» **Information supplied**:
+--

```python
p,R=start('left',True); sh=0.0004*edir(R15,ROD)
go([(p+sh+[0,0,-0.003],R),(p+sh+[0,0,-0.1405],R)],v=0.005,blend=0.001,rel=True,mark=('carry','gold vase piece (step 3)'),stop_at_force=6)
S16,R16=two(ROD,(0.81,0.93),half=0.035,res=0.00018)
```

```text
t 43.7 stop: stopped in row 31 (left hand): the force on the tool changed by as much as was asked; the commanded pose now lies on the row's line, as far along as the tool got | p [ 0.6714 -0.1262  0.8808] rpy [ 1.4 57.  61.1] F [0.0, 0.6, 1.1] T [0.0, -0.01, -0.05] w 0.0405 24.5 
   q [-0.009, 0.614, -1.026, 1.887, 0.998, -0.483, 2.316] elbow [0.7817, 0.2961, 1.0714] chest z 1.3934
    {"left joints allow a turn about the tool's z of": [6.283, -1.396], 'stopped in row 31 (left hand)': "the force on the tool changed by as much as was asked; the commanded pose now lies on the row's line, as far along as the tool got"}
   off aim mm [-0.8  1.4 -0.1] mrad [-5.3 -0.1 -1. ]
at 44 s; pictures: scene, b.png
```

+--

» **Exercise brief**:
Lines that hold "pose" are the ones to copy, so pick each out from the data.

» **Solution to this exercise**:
t 43.7 stop: stopped in row 31 (left hand): the force on the tool changed by as much as was asked; the commanded pose now lies on the row's line, as far along as the tool got | p [ 0.6714 -0.1262  0.8808] rpy [ 1.4 57.  61.1] F [0.0, 0.6, 1.1] T [0.0, -0.01, -0.05] w 0.0405 24.5 
    {"left joints allow a turn about the tool's z of": [6.283, -1.396], 'stopped in row 31 (left hand)': "the force on the tool changed by as much as was asked; the commanded pose now lies on the row's line, as far along as the tool got"}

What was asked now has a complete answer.